D&O Duty of Oversight Amid the Economic Crisis

Avoiding and Defending Breach of Fiduciary Duty Lawsuits

Recording of a 90-minute CLE webinar with Q&A


Conducted on Thursday, June 11, 2009

Program Materials

This seminar will review the impact of the economic crisis on board governance practices and offer strategies for corporate counsel to avoid legal liability and survive shareholder scrutiny.

Description

As the federal government and corporate shareholders actively seek to determine the driving force behind the economic crisis, the oversight role of corporate boards of directors is frequently called into question.

A February 2009 decision of the Delaware Court of Chancery, In re Citigroup Inc. Shareholder Derivative Litigation, is an important decision on oversight liability and the doctrine of corporate waste that is expected to significantly impact derivative suits arising from the economic crisis.

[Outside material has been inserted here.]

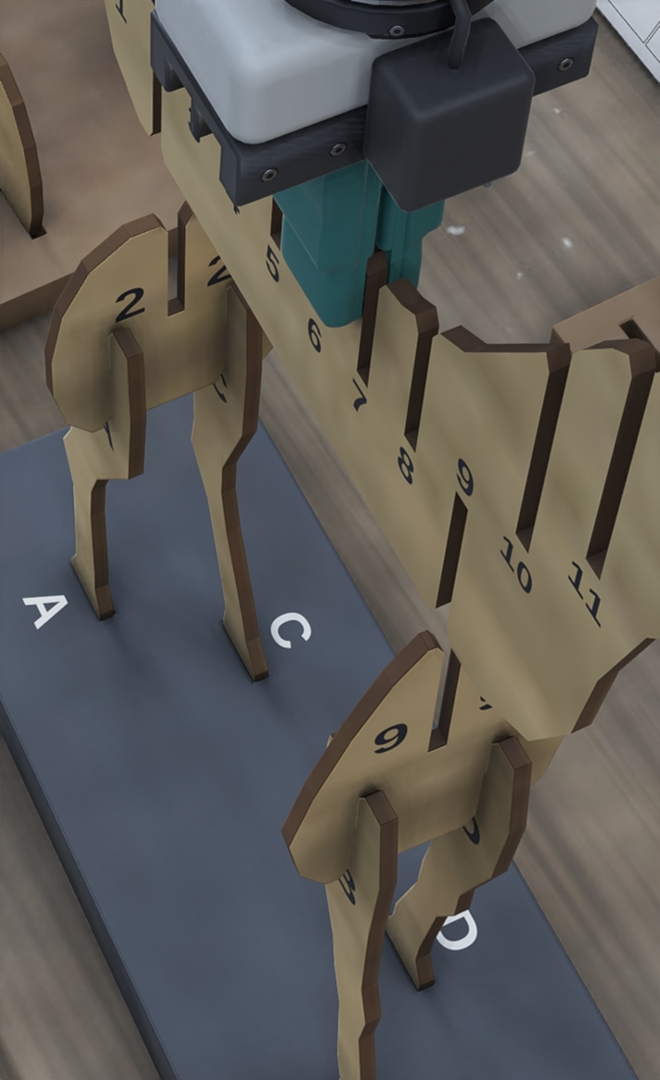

In the current environment, directors and officers must evaluate and adjust their governance practices to minimize vulnerabilities and anticipate future risks. Failure to exercise adequate oversight may result in shareholder litigation, government enforcement and negative publicity.

Listen as our panel of corporate attorneys reviews the impact of the economic crisis on board governance practices and offers strategies to avoid legal liability and survive shareholder scrutiny.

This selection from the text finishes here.